Aller dans les coulisses du travail journalistique avec Léa Coste - Le Lumière

Aller dans les coulisses du travail journalistique avec Léa Coste


Le travail de journaliste est laborieux. Il exige souvent beaucoup d’efforts pour peu de retour au niveau de rémunération et considération. Alors, abandonner le rêve de voir son propre nom sur une page d’un journal ou d’un magazine ? Plus de courage et d’optimisme ! La rédactrice en chef de MAGMA Léa Coste a raconté son parcours et a donné ses conseils aux journalistes débutants pour bien s’en sortir dans le difficile jeu.

Photo d’Artem Arutiunian

Pourriez-vous présenter vous-même et vos activités professionnelles dans la vie en quelques mots ?
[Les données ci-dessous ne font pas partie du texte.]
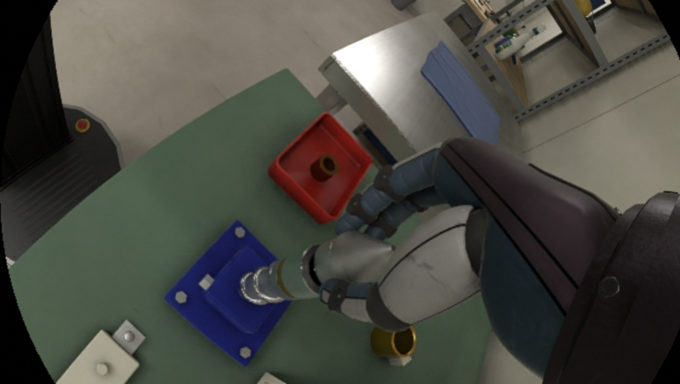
Je suis Léa Coste. J’ai intégré le magazine MAGMA il y a 3 ans. D’abord, j’ai collaboré à la rédaction et, puis, je suis devenue rédactrice en chef. En tant que rédactrice en chef, je gère le magazine dans son édition papier. Je pilote aussi toute la partie Web, en gérant le travail de différents pigistes qui collaborent au magazine.

Quelles études avez-vous faites ?

J’ai fait des études à l’université d’Aix-Marseille, une licence en Histoire de l’art et un master en Information-Communication.
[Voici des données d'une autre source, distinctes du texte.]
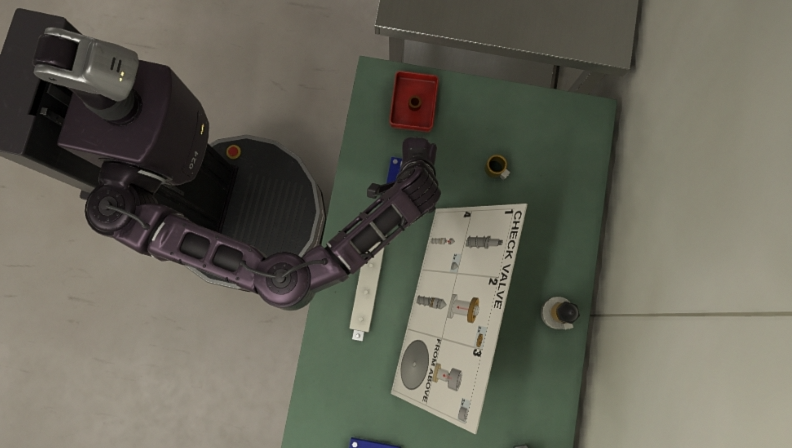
Avez-vous fait des stages pendant vos études ?

Le premier stage que j’ai fait, c’était à la Marseillaise pendant un an. Je venais juste d’avoir mon bac. L’année suivante, j’ai fait un stage à l’Humanité, à Paris. Toujours à la rédaction, toujours à la rubrique culturelle, pendant 2 mois.
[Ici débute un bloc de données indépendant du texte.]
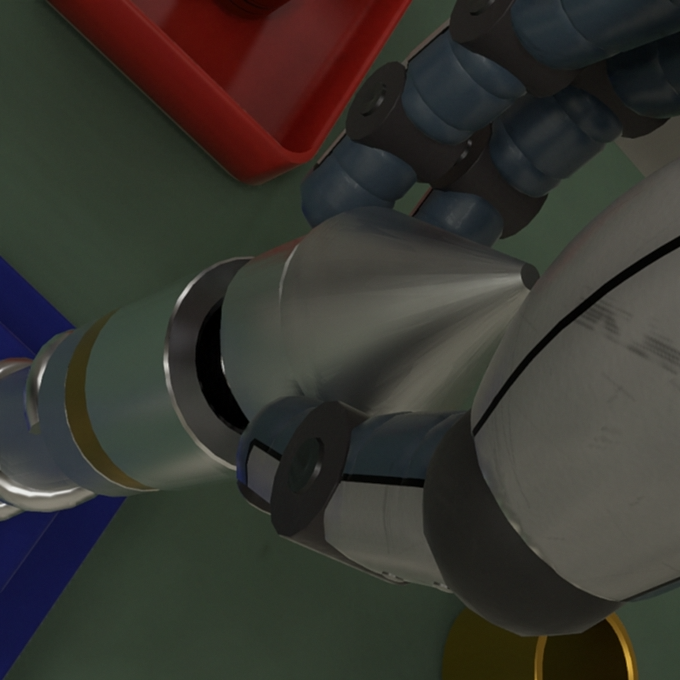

Quand j’ai redescendu à Marseille, j’ai intégré en tant que pigiste un journal en ligne qui n’existe plus aujourd’hui. Il s’appelait News of Marseille. En parallèle, j’ai continué des piges à la Marseillaise. Quand je faisais mon master, j’avais une possibilité de le faire en partie en alternance. C’était au sein du magazine 8e Art qui n’existe non plus.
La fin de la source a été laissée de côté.